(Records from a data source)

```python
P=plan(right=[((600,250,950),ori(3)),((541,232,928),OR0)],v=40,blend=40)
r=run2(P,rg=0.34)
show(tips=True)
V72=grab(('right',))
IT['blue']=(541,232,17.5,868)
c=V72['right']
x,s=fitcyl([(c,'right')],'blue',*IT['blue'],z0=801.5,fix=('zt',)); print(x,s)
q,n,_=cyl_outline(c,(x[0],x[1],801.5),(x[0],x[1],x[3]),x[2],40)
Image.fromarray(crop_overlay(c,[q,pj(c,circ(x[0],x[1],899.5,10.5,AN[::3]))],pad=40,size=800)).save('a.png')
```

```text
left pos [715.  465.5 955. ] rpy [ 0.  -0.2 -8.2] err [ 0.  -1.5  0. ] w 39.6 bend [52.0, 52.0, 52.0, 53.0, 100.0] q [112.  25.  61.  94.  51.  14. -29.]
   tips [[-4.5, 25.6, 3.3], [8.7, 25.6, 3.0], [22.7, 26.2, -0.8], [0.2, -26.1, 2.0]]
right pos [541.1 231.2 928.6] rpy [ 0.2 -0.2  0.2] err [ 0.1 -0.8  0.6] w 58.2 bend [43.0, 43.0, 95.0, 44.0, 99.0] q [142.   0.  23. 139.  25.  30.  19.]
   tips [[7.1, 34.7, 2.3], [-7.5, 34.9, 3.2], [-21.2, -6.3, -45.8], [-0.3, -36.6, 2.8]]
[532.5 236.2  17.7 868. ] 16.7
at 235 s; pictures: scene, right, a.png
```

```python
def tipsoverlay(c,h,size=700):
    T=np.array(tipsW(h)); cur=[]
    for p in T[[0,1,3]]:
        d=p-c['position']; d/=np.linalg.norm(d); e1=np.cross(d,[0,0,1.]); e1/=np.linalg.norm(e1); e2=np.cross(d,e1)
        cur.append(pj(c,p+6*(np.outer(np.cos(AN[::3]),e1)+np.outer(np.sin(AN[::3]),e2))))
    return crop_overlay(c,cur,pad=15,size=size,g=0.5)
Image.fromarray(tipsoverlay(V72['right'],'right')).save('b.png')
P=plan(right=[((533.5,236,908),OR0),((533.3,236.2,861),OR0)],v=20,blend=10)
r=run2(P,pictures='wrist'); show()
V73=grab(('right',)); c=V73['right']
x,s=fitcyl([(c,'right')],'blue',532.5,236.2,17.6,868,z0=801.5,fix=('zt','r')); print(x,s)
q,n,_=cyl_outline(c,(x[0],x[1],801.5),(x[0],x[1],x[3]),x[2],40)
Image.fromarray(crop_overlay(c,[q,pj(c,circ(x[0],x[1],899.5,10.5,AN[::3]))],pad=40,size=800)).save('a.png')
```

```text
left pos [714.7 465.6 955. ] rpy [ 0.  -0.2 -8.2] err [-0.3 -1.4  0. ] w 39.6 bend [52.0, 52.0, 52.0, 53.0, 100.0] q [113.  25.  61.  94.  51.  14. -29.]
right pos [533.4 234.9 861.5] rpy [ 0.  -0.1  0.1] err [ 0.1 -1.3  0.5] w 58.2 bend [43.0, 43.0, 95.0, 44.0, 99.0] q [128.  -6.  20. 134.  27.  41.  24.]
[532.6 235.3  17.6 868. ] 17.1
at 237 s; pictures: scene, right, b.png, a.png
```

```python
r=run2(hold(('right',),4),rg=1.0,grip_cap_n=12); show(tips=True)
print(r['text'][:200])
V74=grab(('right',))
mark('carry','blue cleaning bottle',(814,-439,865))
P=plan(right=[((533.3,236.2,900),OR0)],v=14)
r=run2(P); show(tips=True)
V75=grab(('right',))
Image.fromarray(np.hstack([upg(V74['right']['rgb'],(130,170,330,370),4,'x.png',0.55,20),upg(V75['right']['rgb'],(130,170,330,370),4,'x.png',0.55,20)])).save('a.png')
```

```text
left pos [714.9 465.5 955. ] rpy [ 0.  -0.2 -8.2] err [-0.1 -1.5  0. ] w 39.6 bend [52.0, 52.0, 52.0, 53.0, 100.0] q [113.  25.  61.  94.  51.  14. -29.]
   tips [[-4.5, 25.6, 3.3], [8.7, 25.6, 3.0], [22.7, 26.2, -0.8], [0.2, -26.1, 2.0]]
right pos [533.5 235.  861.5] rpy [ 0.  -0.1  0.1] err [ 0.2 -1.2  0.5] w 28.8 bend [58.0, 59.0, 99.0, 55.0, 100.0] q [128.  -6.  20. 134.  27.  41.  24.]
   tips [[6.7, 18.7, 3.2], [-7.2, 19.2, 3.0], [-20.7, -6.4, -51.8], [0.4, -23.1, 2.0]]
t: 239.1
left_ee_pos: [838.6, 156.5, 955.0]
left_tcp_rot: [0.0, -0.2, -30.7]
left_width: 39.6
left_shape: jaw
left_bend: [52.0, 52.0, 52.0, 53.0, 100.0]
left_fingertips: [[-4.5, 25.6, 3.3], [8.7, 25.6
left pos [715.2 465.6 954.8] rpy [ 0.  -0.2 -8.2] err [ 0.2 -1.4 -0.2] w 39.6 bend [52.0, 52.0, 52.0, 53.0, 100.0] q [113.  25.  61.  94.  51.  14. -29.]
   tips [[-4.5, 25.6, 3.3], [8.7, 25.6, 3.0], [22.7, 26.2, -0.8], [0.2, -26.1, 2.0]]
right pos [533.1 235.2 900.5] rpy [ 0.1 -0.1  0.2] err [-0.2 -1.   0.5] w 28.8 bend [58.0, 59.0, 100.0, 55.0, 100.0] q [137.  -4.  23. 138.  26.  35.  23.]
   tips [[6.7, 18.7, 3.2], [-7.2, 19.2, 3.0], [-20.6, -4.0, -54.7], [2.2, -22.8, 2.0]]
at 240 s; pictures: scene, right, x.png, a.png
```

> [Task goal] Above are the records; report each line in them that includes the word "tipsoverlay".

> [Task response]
def tipsoverlay(c,h,size=700):
Image.fromarray(tipsoverlay(V72['right'],'right')).save('b.png')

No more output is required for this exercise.